5. An automated laser multichannel tin ball welding device according to claim 4, wherein the support assembly (1) comprises a support base (101) and a support plate (102), the support base (101) is fixedly arranged on the support plate (102), the welding assembly (4) further comprises a laser (402), a mounting base (403), a nitrogen gas inlet pipe (404) and a discharge pipe (406), the feed block (401) is fixedly arranged on the bottom surface of the support base (101), the laser (402) is fixedly arranged on the support base (101), the discharge pipe (406) is arranged on the feed block (401) through the mounting base (403), the laser (402) is arranged above the discharge pipe (406), the nitrogen gas inlet pipe (404) is arranged on the discharge pipe (406), the nitrogen gas inlet pipe (404) is communicated with the discharge pipe (406), a spray head (405) is detachably arranged at the lower end of the discharge pipe (406), the discharge pipe (406) is provided with a spray head (406), the discharge pipe (406) is obliquely arranged on the arc-shaped channel (407), the arc-shaped spray head (407) is arranged on the arc-shaped channel (407), the diameter of the nozzle opening is smaller than the diameter of the smallest solder ball.
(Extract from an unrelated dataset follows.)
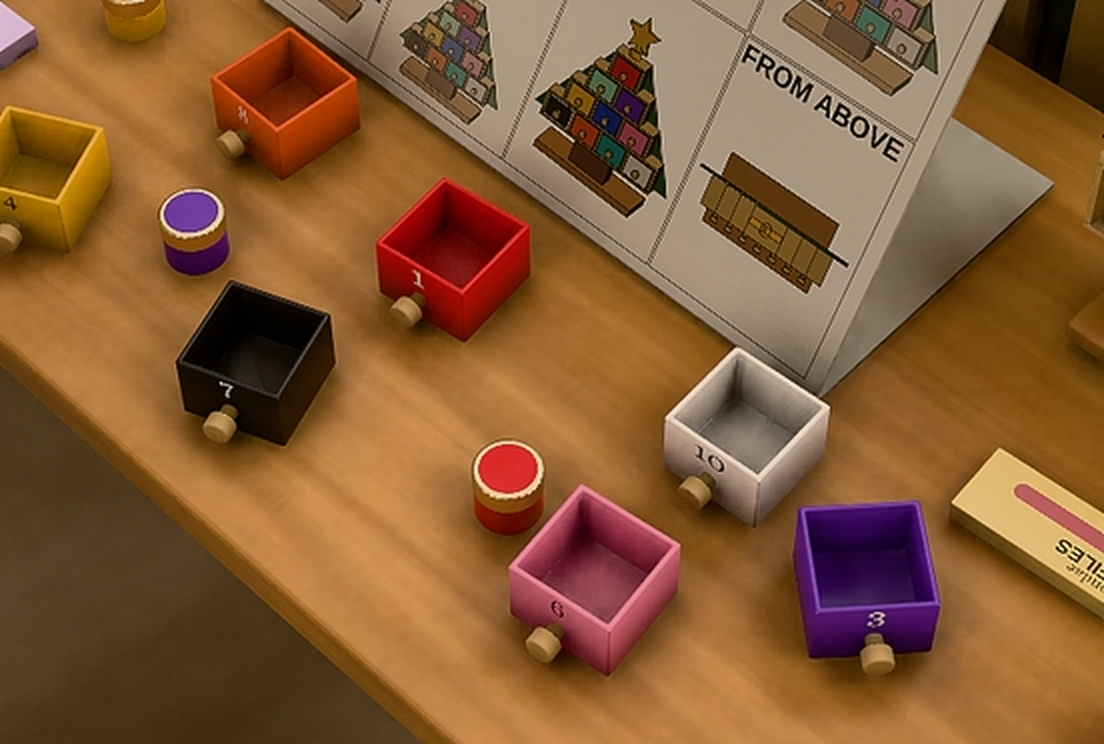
6. The automated laser multichannel solder ball welding device of claim 5, wherein the support plate (102) is externally connected with a program control unit, the vibrator (302), the motor one (303) and the motor two (310) are all connected with the program control unit, each of the first discharging hole, the second discharging hole, the third discharging hole, the fourth discharging hole, the fifth discharging hole and the sixth discharging hole is provided with a sensor, the nozzle opening of the nozzle (405) is provided with a sensor, each sensor is independently controlled by the program control unit, and the plurality of sensors do not affect each other.